I bought a new lens last week, and as one does, I took it out to take some photos.
This new lens is the Sony 20-70mm f/4 G. It’s an interesting spin on the 24-70mm zoom which has been a photographer’s lens of choice for closer work for many years. 20mm is appreciably wider than 24mm. To give it a bit of a challenge, I took it to the National Gallery of Victoria, partly to see if f/4 was going to be a limitation (the professional choice for a 24-70mm is usually f/2.8, and Sony released a very good 24-70mm f/2.8 GM II zoom not long ago). One big advantage to the 20-70 is that it is quite a bit lighter (488g vs 695g) than the 24-70 GM II. It’s also smaller, and it’s quite a bit cheaper, too!
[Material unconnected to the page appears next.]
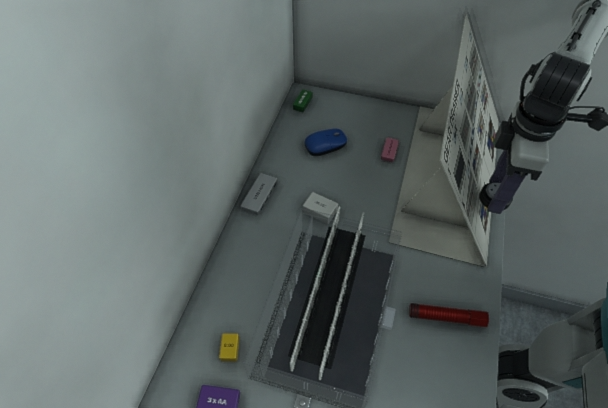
I took this photograph in the foyer of the NGV. It was not a particular simple shot, because I was photographing a silver and gold statue in slightly subdued lighting, backlit by a sunny day coming through the famous glass wall (the glass wall at the front of the gallery has a layer of water running over it). I liked the almost painterly look of the glass backdrop, but it meant the statue was almost a silhouette, and I wanted to bring up the silver and gold look.
I brought the image into Adobe Camera RAW, and got aggressive with my favourite sliders: I raised blacks by 20%, shadows by 80%, and dropped highlights 15%. Considering the image was shot at f/8, 1/2000 (to freeze the water ripples) and ISO 10000, that huge lift in the shadows to bring up the silver and gold was accompanied by a whole bunch of colour noise.
I tried processing the image normally, and saved the results, but I’d heard that Adobe just added a new de-noise algorithm and thought “here’s a good example to test it on!”. I’ve previously used DxO’s Deep Prime processing on noisy photos because I was not impressed with the previous de-noise processing in Adobe Camera RAW, but reports were that the new Adobe processing was even better than Deep Prime. So here is my test.
I’ve included four images in the gallery below. The first is the original full frame (no de-noise processing), scaled to 2500 pixels high. It’s not awful, all things considered! Scaling an image from the A7RV down from 9504 pixels to 2500 pixels cleans up a lot of noise, which is one of the less-commonly mentioned advantages of using a 60 Mpixel sensor. However, the second image is a 100% crop of the golden wheel near the base of the statue, so you can see how much noise there was before the scaling. It may not look too bad in the post, so click on the gallery to see it, then click again to see it larger, and appreciate the noise! The third image in the gallery is a similar crop after running the same RAW image, with the same extreme push of the shadows, through Adobe Camera RAW’s new AI de-noise feature, and the fourth image is the scaled version of the full frame of the de-noised image. My initial reaction to the first image was “that’s not bad”, but the de-noised version looks shinier, and we all know shiny is good!
It did take 25 seconds to process the image on a Mac Studio with an M1 Max chip in it, so I’d think twice about running a whole shoot through it, but for a single image shot in challenging lighting, that’s no problem at all.
I’m impressed. I think I’ll be using this again.